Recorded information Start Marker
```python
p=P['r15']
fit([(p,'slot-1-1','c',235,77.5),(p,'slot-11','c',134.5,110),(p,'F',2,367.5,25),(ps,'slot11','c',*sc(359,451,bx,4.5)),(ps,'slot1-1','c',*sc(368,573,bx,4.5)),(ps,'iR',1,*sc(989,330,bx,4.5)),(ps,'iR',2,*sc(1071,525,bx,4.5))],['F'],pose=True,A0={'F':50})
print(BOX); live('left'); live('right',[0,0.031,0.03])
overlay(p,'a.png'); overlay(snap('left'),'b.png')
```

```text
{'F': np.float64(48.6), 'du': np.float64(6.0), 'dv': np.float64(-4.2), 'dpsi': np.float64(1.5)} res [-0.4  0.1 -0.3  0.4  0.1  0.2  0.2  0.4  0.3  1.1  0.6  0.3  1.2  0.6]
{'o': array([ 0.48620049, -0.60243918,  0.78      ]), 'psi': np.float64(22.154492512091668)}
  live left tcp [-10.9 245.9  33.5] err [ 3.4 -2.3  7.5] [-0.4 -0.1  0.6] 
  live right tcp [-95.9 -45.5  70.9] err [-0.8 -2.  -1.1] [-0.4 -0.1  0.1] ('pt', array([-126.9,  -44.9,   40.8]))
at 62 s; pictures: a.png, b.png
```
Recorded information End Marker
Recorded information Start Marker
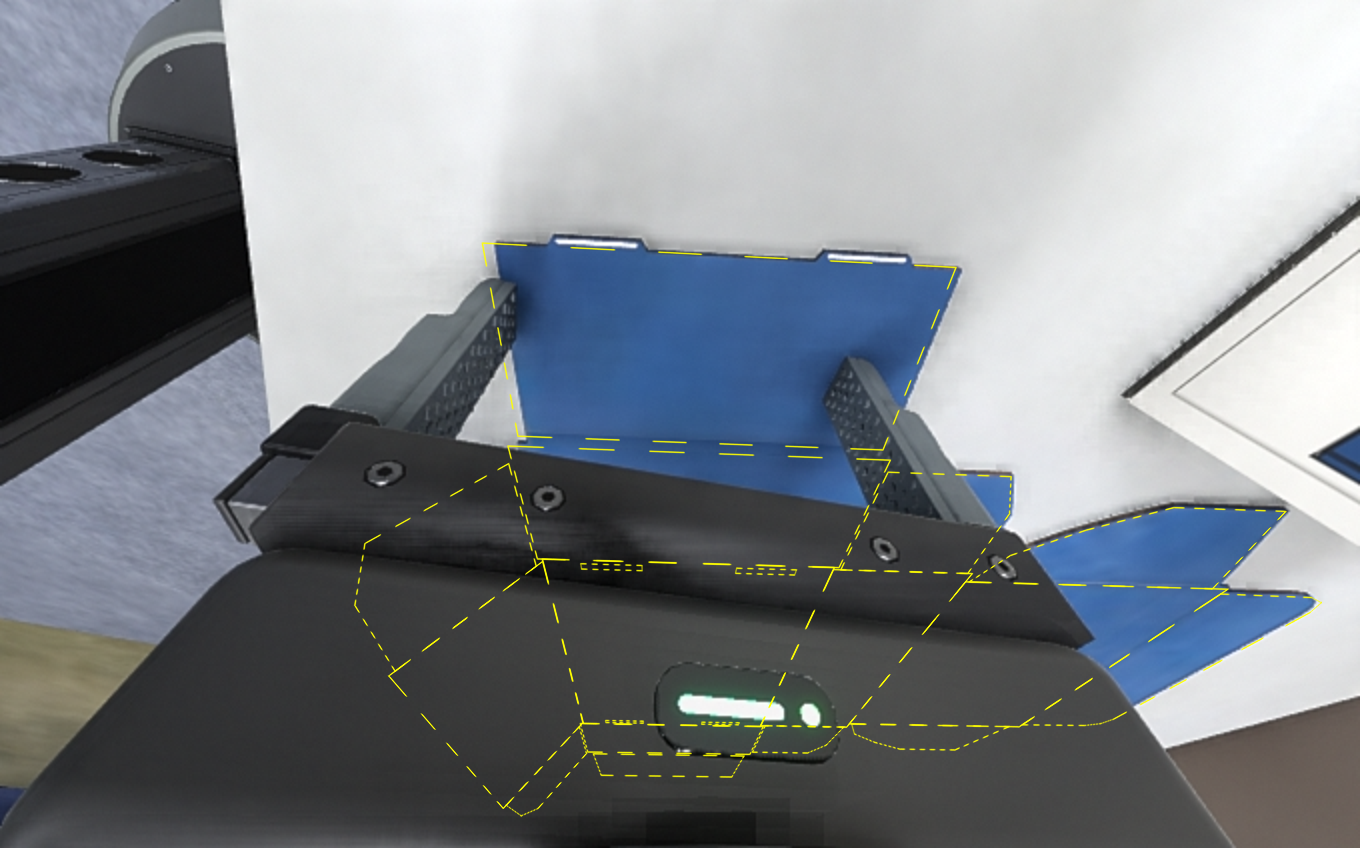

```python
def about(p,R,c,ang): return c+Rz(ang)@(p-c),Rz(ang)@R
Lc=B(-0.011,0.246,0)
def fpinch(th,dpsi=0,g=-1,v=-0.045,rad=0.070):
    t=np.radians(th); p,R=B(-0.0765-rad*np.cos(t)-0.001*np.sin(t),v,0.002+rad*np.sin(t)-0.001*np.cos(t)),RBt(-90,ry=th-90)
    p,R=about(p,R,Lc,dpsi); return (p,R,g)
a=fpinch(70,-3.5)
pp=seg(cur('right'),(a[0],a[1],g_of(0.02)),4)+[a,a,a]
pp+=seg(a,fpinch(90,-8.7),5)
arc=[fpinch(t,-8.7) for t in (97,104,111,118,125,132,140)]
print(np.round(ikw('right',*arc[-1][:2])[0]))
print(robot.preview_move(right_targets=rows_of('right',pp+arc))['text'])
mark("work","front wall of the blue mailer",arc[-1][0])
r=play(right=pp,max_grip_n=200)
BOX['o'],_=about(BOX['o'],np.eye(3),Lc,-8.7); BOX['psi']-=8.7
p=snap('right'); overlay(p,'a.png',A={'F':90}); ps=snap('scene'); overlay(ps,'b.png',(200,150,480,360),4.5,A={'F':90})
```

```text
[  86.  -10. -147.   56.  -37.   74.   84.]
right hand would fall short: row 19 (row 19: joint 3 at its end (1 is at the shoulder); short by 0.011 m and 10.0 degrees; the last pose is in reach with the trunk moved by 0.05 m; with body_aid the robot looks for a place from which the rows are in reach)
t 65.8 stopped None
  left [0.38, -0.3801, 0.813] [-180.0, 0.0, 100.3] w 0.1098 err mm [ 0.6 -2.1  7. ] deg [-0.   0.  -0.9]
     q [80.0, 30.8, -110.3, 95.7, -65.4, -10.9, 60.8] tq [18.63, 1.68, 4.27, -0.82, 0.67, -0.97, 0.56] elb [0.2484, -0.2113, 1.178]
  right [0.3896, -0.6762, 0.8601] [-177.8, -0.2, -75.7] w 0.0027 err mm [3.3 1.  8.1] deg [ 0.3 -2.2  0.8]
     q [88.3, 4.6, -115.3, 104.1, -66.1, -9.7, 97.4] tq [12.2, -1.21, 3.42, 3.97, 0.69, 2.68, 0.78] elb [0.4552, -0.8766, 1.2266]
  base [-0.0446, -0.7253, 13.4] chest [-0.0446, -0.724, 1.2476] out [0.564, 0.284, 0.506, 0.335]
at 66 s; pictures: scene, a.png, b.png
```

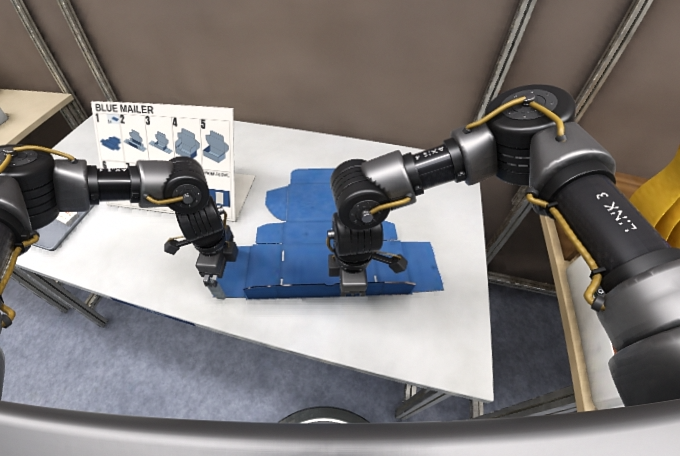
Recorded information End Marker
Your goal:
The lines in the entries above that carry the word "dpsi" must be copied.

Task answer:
{'F': np.float64(48.6), 'du': np.float64(6.0), 'dv': np.float64(-4.2), 'dpsi': np.float64(1.5)} res [-0.4  0.1 -0.3  0.4  0.1  0.2  0.2  0.4  0.3  1.1  0.6  0.3  1.2  0.6]
def fpinch(th,dpsi=0,g=-1,v=-0.045,rad=0.070):
    p,R=about(p,R,Lc,dpsi); return (p,R,g)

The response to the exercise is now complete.